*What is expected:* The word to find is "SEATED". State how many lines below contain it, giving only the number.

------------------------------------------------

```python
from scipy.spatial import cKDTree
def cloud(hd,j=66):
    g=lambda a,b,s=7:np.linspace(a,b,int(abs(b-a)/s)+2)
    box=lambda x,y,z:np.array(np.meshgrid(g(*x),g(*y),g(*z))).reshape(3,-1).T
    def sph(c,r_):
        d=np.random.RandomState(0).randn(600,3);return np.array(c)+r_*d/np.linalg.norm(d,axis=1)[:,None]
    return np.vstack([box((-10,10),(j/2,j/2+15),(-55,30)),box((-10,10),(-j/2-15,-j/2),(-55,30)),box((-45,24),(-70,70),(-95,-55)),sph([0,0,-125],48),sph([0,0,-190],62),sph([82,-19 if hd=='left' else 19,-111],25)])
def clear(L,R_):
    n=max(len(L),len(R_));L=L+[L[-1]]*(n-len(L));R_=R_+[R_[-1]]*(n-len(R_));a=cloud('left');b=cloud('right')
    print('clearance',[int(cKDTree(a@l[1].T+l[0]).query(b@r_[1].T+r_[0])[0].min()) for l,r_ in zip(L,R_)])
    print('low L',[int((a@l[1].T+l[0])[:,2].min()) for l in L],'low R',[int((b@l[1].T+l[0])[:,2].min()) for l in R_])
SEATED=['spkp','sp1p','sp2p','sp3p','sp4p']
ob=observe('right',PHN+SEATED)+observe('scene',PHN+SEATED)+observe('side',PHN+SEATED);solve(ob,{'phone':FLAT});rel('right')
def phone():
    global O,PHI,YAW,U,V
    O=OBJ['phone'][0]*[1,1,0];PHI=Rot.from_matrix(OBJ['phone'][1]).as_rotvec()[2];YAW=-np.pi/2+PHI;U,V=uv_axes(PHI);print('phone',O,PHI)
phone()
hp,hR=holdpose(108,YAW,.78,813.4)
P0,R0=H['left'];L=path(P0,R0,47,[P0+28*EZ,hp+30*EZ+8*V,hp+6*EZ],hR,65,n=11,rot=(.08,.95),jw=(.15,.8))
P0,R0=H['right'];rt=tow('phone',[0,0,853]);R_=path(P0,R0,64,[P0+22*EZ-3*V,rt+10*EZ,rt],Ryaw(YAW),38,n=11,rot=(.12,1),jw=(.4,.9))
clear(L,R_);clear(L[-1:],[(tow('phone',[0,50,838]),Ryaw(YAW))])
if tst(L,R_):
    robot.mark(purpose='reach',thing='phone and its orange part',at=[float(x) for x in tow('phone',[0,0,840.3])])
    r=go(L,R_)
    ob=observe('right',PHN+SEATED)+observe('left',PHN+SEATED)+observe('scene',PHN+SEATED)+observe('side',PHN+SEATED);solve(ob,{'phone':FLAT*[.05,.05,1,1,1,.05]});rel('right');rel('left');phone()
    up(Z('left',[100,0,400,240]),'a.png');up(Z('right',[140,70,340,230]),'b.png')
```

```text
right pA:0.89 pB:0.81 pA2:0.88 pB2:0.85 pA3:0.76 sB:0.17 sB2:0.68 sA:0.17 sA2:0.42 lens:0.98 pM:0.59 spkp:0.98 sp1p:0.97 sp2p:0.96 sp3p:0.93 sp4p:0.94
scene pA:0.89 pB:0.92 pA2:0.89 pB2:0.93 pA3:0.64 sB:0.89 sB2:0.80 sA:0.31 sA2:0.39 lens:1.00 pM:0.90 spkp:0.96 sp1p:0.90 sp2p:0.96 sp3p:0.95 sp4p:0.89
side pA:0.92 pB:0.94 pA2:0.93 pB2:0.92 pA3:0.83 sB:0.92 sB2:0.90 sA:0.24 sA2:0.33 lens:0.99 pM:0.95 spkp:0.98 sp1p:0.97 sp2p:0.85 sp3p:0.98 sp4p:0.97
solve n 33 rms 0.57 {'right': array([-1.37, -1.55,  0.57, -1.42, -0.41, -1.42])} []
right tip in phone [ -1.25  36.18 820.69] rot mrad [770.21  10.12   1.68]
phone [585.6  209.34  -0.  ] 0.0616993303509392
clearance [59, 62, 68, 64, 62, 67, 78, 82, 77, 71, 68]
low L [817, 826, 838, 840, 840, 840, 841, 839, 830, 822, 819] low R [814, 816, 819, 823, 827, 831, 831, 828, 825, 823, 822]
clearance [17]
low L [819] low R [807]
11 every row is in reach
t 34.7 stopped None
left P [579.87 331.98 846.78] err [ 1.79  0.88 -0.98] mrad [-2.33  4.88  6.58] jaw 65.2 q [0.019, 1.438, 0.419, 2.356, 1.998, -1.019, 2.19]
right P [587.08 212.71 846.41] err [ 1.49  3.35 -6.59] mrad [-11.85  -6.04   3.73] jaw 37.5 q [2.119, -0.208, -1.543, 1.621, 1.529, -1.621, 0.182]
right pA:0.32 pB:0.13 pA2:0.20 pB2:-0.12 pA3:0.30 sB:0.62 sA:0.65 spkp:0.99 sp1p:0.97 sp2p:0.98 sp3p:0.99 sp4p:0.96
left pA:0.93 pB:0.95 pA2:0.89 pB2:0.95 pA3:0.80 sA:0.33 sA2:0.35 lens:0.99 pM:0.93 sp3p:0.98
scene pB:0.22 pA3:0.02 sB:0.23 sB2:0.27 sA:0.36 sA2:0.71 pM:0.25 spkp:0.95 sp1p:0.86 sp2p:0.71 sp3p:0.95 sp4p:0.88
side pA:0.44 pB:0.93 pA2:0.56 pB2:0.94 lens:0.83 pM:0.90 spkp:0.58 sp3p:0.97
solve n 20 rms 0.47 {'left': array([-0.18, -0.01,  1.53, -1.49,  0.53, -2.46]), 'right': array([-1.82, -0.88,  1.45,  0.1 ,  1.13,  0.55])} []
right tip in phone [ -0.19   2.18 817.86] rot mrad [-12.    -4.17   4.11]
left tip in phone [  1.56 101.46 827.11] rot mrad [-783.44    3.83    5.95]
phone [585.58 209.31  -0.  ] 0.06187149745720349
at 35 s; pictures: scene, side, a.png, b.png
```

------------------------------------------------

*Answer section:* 3